Pour l’instant, les progrès des algorithmes répondent à des situations bien précises : diagnostiquer une maladie, conduire une voiture, recommander un choix de lecture ou d’itinéraire, etc. Le défi de demain est la création d’une intelligence artificielle capable de lier tous ces usages, ce qui suppose une communication et une compréhension des IA entre elles.
Cette idée d’une super IA pose la question de sa conscience. Serge Tisseron, docteur en psychologie et auteur de Le jour où mon robot m’aimera. Vers l’empathie artificielle, en propose cette définition dans un atelier BNP Paribas : « La conscience de soi permet à l’homme de se percevoir comme le sujet d’une histoire avec un passé et des projets. On peut imaginer que la complexification des réseaux de neurones artificiels pourrait produire une forme de conscience de soi. Mais de telles machines auraient une expérience du monde et d’elles-mêmes fondamentalement différente de la nôtre, et personne ne sait en quoi elle consisterait. » Cette conscience leur donnerait la possibilité d’élaborer leur propre projet d’existence, même si, rappelle Serge Tisseron, on en est encore très loin aujourd’hui !

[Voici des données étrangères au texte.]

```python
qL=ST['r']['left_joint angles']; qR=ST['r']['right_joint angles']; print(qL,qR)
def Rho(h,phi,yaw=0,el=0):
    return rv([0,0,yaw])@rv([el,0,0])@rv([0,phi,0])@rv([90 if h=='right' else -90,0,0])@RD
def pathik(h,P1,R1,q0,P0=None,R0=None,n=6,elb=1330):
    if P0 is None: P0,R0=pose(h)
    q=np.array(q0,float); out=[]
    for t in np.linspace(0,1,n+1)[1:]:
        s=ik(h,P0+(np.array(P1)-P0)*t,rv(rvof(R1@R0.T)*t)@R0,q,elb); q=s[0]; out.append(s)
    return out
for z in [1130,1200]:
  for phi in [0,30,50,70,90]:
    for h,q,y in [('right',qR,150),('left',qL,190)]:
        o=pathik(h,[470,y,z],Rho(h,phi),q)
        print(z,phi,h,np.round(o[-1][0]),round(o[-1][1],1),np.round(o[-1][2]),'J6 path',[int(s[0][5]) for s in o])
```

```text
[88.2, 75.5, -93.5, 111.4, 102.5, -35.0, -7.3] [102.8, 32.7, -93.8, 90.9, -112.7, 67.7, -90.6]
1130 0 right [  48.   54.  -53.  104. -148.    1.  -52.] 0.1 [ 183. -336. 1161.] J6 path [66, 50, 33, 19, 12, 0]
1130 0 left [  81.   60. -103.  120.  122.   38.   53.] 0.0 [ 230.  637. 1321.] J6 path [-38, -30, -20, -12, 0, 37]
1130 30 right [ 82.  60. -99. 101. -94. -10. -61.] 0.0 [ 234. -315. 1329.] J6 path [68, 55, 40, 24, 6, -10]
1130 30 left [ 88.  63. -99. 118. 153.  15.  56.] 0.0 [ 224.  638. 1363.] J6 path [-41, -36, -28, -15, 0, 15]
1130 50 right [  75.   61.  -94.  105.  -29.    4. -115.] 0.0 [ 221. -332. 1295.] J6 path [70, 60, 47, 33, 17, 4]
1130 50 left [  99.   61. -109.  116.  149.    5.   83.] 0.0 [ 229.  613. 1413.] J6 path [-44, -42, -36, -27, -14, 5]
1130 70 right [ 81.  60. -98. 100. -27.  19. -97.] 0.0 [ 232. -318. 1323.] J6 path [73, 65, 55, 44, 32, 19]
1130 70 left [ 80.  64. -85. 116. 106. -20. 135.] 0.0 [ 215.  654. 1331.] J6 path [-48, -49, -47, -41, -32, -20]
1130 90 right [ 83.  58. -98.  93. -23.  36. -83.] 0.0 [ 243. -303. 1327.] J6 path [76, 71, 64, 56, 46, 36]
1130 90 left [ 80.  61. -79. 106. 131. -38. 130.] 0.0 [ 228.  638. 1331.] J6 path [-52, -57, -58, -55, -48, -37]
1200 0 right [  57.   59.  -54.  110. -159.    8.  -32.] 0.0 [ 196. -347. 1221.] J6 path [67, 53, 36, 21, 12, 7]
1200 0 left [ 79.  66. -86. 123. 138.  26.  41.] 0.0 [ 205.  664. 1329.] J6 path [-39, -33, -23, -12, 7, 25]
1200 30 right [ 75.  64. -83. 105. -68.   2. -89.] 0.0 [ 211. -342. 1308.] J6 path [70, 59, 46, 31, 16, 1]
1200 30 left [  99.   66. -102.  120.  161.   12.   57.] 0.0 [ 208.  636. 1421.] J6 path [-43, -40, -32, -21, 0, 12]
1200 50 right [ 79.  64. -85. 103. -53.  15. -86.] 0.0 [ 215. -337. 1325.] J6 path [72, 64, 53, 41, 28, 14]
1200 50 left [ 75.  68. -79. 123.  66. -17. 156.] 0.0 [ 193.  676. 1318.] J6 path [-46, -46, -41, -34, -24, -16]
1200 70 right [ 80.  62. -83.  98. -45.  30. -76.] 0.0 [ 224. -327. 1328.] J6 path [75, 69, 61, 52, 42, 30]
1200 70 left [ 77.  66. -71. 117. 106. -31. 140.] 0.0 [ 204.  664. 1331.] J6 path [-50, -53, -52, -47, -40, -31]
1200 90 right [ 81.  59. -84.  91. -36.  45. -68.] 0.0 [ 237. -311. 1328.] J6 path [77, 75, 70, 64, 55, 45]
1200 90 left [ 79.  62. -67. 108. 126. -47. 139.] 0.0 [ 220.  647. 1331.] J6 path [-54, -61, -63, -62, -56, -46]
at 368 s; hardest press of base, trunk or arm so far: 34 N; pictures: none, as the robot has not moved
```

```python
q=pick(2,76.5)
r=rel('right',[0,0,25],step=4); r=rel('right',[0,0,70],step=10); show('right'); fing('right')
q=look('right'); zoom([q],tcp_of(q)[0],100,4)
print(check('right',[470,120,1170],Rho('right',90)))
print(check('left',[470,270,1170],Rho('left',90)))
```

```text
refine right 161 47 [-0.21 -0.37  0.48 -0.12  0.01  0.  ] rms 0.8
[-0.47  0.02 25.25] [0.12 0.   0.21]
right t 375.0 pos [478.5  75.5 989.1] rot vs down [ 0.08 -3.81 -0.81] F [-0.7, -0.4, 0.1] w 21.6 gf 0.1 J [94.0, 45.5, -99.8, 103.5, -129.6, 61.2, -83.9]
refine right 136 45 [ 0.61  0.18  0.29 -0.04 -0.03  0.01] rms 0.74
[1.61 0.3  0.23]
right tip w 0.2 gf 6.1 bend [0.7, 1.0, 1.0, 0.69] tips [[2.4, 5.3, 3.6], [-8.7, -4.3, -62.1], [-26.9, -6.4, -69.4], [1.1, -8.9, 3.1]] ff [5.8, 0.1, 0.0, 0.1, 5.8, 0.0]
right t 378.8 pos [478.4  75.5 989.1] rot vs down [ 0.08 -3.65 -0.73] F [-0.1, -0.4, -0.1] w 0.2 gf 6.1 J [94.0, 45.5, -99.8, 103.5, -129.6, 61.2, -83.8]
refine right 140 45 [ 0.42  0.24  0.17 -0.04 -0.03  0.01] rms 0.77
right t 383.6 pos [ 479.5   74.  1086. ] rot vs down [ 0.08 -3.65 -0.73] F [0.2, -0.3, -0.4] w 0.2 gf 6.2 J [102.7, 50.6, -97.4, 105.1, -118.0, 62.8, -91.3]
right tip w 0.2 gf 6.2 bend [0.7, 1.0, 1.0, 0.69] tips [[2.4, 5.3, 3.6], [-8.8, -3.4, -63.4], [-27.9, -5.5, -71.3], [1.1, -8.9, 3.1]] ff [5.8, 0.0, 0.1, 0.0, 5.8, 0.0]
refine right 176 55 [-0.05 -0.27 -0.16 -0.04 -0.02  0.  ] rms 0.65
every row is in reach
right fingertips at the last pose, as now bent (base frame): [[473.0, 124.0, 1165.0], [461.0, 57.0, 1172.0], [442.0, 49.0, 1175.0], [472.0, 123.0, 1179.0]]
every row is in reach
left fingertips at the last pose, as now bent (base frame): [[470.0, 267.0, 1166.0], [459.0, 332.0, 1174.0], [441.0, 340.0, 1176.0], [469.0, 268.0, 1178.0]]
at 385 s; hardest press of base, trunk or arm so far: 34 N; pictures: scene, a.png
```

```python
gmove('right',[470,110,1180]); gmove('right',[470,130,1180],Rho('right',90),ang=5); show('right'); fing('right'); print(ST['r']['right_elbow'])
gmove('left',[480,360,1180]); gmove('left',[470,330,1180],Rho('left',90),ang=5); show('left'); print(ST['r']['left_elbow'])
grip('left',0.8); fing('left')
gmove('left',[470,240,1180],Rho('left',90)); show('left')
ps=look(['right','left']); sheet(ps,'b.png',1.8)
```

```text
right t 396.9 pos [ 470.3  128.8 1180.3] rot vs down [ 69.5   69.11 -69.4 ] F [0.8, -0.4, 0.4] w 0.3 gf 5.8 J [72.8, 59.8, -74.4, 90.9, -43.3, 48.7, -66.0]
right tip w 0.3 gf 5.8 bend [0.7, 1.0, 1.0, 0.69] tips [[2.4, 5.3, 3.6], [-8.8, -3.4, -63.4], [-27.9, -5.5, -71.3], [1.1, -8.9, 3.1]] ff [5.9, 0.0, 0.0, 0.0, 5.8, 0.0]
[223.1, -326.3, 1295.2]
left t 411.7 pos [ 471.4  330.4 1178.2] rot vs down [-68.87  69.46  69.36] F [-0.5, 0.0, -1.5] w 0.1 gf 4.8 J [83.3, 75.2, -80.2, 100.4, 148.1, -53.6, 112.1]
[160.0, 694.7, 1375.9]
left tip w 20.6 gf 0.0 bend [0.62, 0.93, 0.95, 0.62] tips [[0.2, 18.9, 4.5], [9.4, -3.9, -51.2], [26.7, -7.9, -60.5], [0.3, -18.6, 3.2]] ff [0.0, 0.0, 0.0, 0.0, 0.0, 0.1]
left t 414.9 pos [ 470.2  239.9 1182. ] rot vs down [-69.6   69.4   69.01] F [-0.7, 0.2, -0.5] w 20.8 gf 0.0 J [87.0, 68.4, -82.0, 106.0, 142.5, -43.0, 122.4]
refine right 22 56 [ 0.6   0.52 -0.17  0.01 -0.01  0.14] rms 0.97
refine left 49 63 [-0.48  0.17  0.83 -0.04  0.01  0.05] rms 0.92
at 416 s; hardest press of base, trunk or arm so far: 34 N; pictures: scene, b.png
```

L’étape suivante dans l’évolution de l’IA pourrait être de doter les algorithmes d’une personnalité artificielle, les rendant capables de simuler des émotions. Ces réactions resteraient totalement artificielles, et incomparables avec la conscience des êtres vivants. Les robots pourraient toutefois acquérir une autonomie de décision, tout en continuant d’évoluer dans un cadre défini par l’homme.
Du point de vue du formateur
Cette souplesse de l’intelligence artificielle est très bénéfique lorsqu’elle est mise au service de l’apprentissage… humain, cette fois-ci ! Intégrer des algorithmes au processus pédagogique permet de s’adapter au niveau de connaissances, à la méthode de mémorisation, au rythme d’acquisition de chacun des apprenants, et surtout au fonctionnement du cerveau humain. Les algorithmes utilisés en Ancrage Mémoriel® optimisent ainsi la mémorisation durable de ces nouveaux savoirs, en utilisant par exemple le « spaced learning », technique de répétition qui favorise leur mémorisation à long terme.